Después de dos años de haber hecho mis votos lo que sigue permaneciendo en mí es la razón por la cual hice este compromiso: la comunidad del pueblo de Dios. Y es que Dios ha sido muy claro en mostrarme la razón por la que me ha querido invitar a su proyecto. Uno de esos espacios donde se ha mostrado esta claridad es en la comunidad. Lugar de aprendizaje, apertura, calidez, dificultad, acogimiento y misión. Esta ha sido una de las maneras en las que me he sentido invitado a colaborar en este modo de vida. En este momento estoy en la comunidad del filosofado mexicano, donde vivimos jesuitas de diferentes provincias. Este tiempo ha enriquecido mi vocación, lo que surge a partir de esto es una apertura universal de ser humano y de ser Iglesia.
Considero que los momentos que nos integran más como familia en la Compañía son las sobremesas, en las que platicamos y nos reímos. Otro momento es la puesta en común, en la que compartimos cómo va nuestra vida espiritual. En la puesta en común nos escuchamos y nos damos pistas que pueden complementar nuestra vida. Finalmente, se encuentran los momentos en que trabajamos como equipo, nos complementamos desde nuestra diversidad y colaboramos con un espíritu en común, desde Aquel que nos ha convocado. No obstante, la experiencia comunitaria se ha desplegado en diversos modos en los que Dios se ha hecho presente.
Uno de esos espacios comunitarios en que he visto el paso de Dios ha sido desde mi apostolado en el Instituto de Ciencias.

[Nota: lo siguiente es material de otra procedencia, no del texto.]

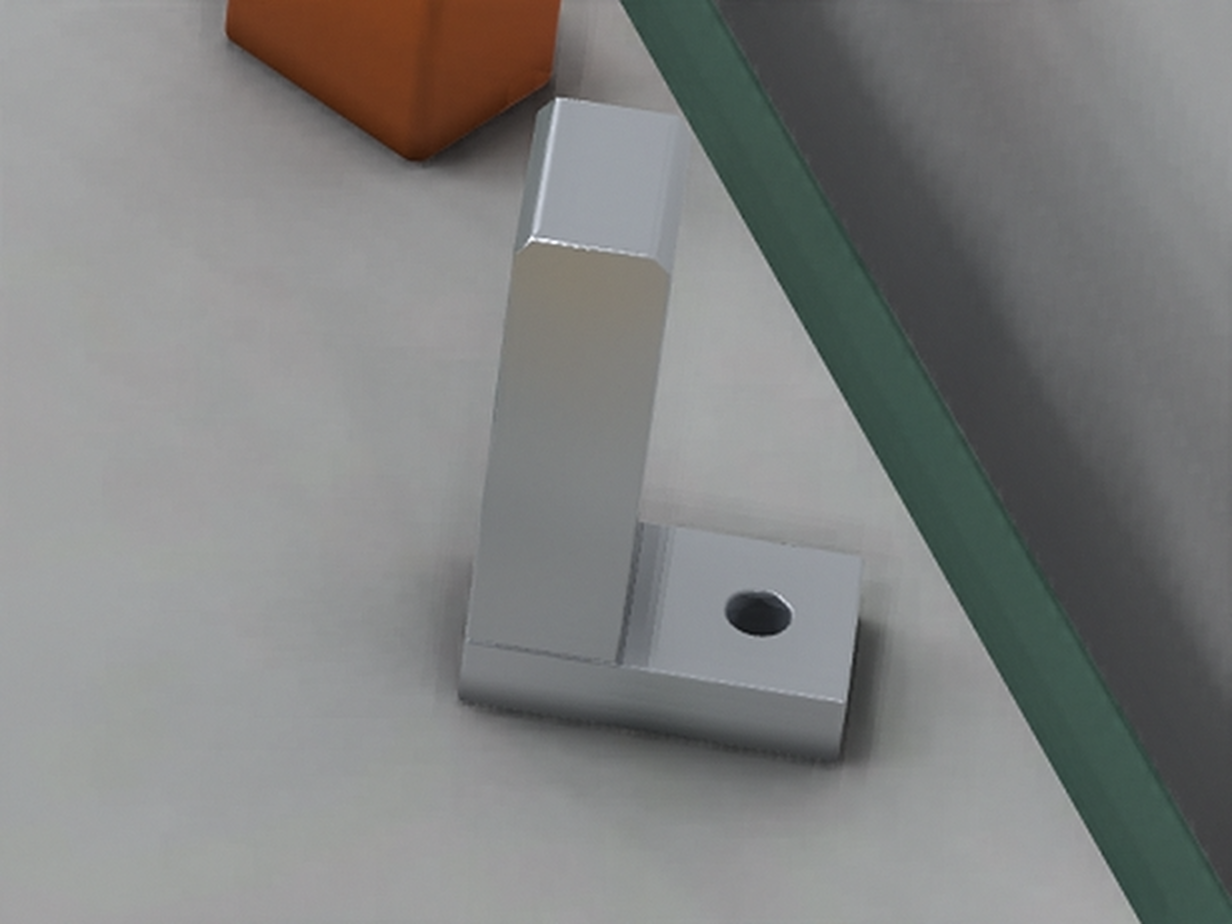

Ahí he encontrado lo bello de ser profesor y de compartir esta vocación pastoral y de enseñanza junto con mis compañeras y compañeros de Formación Ignaciana. De igual forma, la experiencia con los jóvenes del colegio ha sido muy especial. Con ellos viví momentos como misiones y la experiencia laboral, de los que surge la esperanza de construir puentes entre distintas realidades en nuestro país. Quisiera compartir un poco de los frutos de la experiencia de misiones. En las misiones de Acaponeta, Nayarit, en la que acompañé a siete estudiantes, pude apreciar la entrega de estos jóvenes hacia la gente de la comunidad Pedro de Honor. Algunos misioneros visitamos a las familias del lugar, escuchando sus historias; otros jugaban con los niños, les compartían algún tema y hacían dibujos o manualidades; por último, el cierre del día, en el que compartíamos entre los misioneros cómo nos había ido, era cálido y se experimentaba como una puesta entre hermanos. Ahí pude vivir un modo comunitario que hace resistencia al individualismo que se vive en las ciudades. Así pues, poder compartir lo magnífico del encuentro con la realidad campesina, en la sencillez de la gente, confirma el sentido de mis votos.
Otra experiencia comunitaria que considero vital es lo que vivo día a día con mis compañeros y compañeras de filosofía en el Instituto Tecnológico de Estudios Superiores de Occidente (ITESO). Ellos y ellas tienen una vocación particular por el estudio de esta disciplina. Son jóvenes inquietos y críticos. Ha sido una generación en la que me he sentido muy integrado, y al mismo tiempo retado. Me integra, por una parte, porque me siento parte de una red de apoyo académico, y, por otra parte, me reta porque son jóvenes, los cuales, muchos de ellos estudian para encontrar nuevas propuestas y críticas ante la realidad que estamos viviendo. En este sentido, me reta la forma en que ellos y ellas cuestionan mi modo de vida, invitándome a ser fiel a mi llamado, a no perder el sentido de mi vocación y a crecer constantemente como cristiano y como ser humano. De ahí que mis compañeros y compañeras sean un núcleo que me motive a pensar críticamente cómo estoy viviendo mi vocación.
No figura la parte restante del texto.